3. Luxury goods manufacturers generally cannot benefit from economies of scale --
ramping up demand often brings prices down, not up. For example, demand for hot tubs
spiked massively this summer, all across the globe ... and prices came *down*, because
manufacturers were able to perform much larger production runs.
3. *We can't pay for it.* This is B.S.; it'd cost us about $2 trillion a year (which
is, I admit, lots of cash) -- but the social programs we'd cut are costing us about
a trillion and a half. We can't figure out how to fund a five hundred billion a year?
1. Put the two top income tax brackets back to where they were in the 1950s. There's
$400B a year.
2. Put the corporate tax rate back where it was in the 1970s. There's another $100B
a year.
4. *That's socialism.* No more so than any welfare program -- and it requires a good
deal less government intervention than do our current models.

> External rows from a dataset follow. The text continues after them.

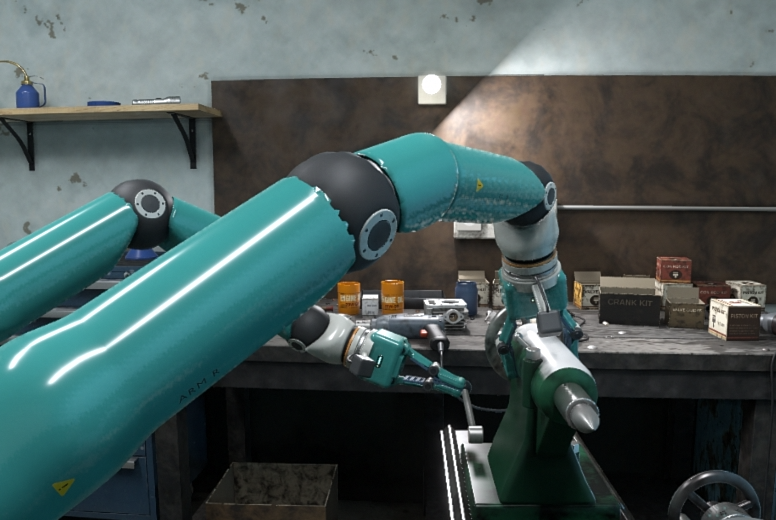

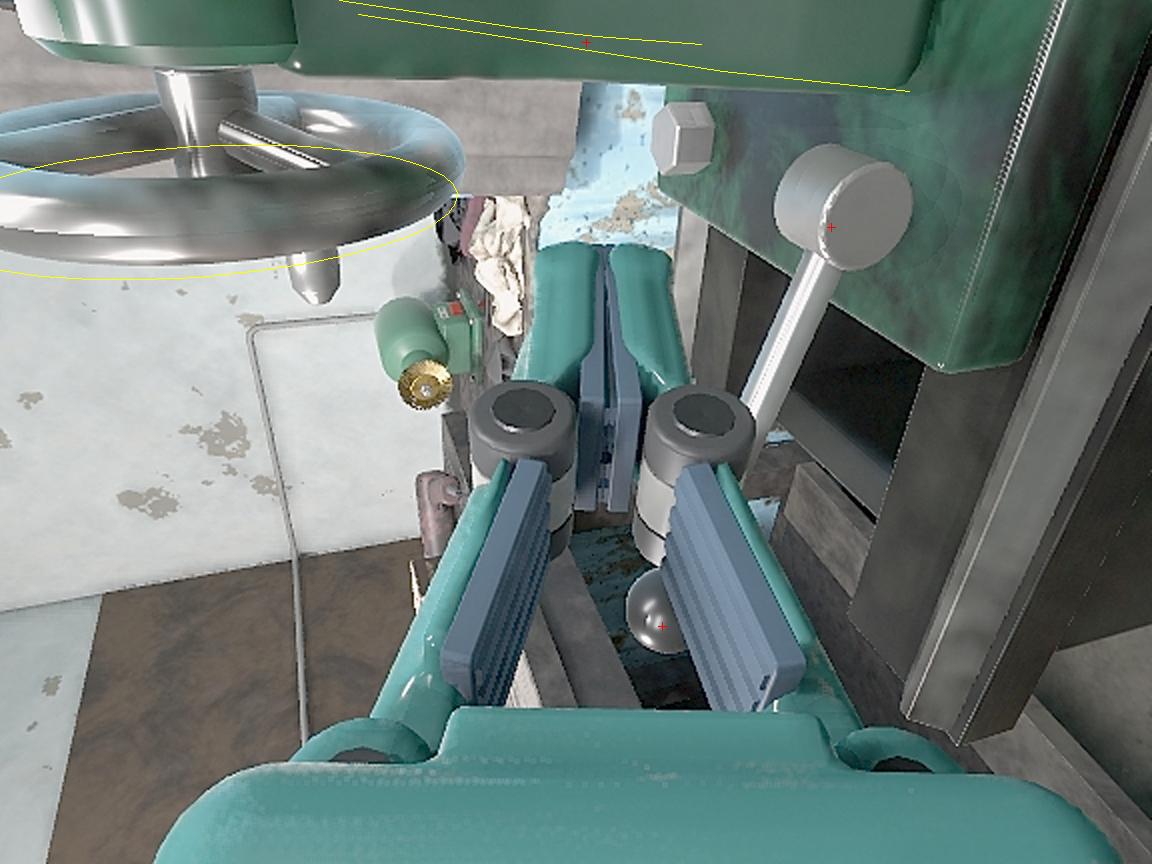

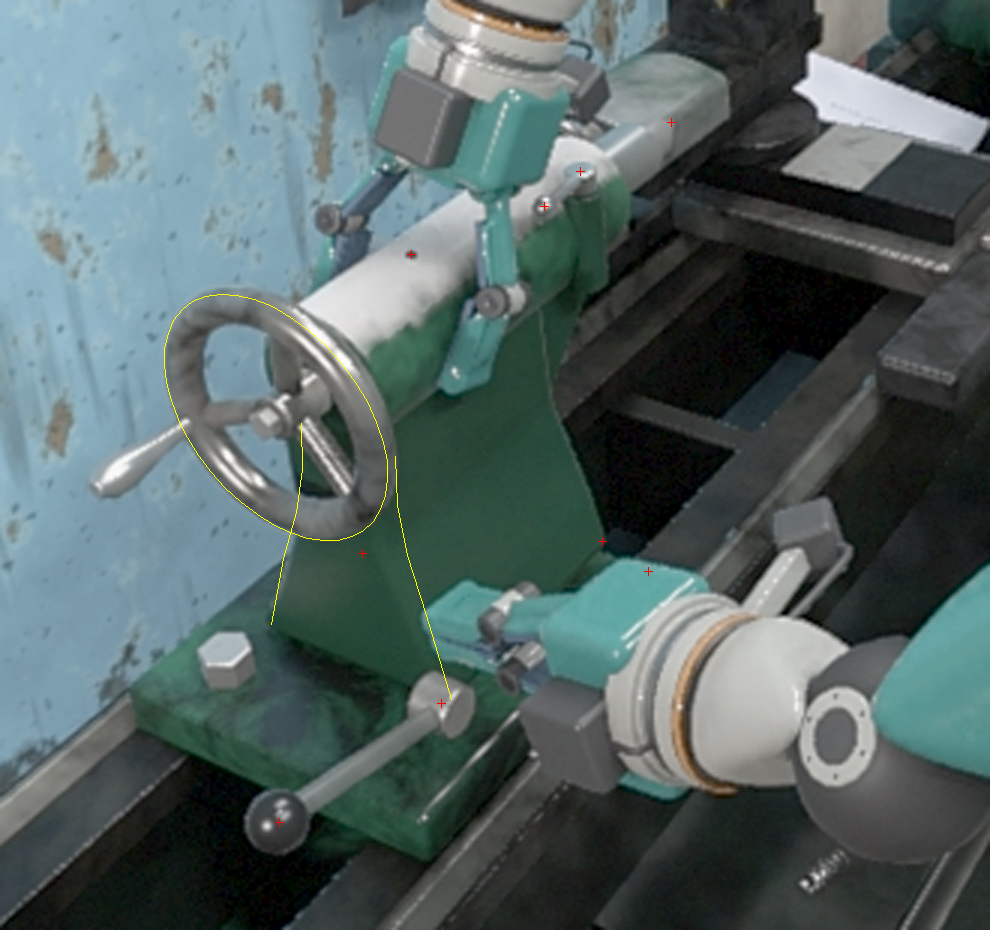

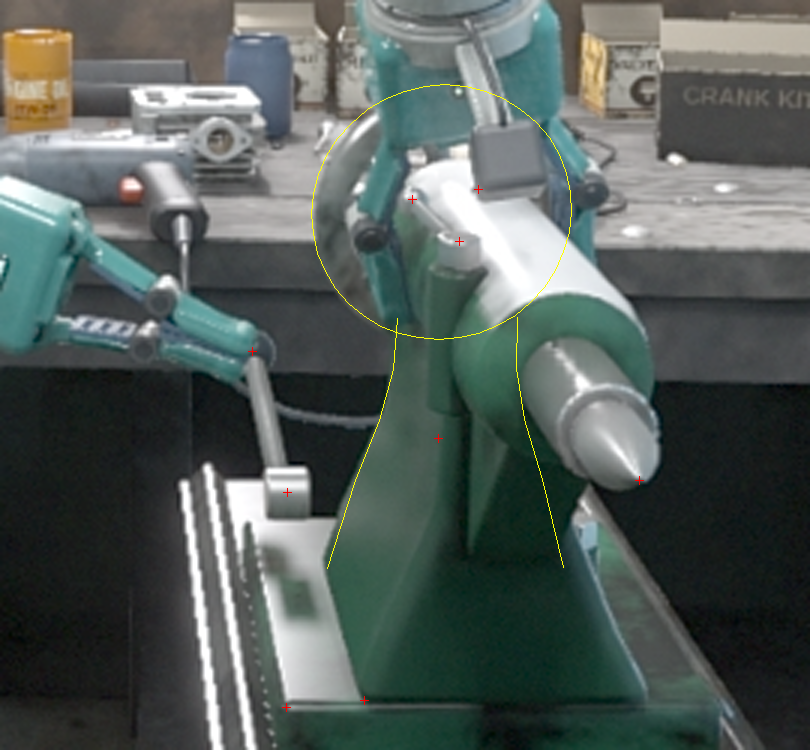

I'm absolutely willing to change my view, but will be much more influenced by pragmatic
arguments than philosophical ones; I'm not interested in arguing about whether or
not giving people "money for nothing" is fair or ethical, and I need rebuttals to
be substantive.
Edit:
Some folks have made really interesting and compelling arguments -- here are the summary
of the changes I've made to my opinion as a result:
1. Social security couldn't be phased out all at once, politically speaking -- at
the same time, UBI renders it unecessary, so it would need to be phased out gradually.
2. Housing benefits would also need to be phased out gradually, to mitigate community
disruption.
3. Universal healthcare is required; I'm not behind the idea of UBI trumping health insurance.
Because Americans pay far more for medical care per capita than other wealthy nations
without seeing any improvement in outcomes, we can afford a single payer option, which
(as the evidence of almost every developed country in the world can attest) is a perfectly
feasible option and tends to be more cost effective.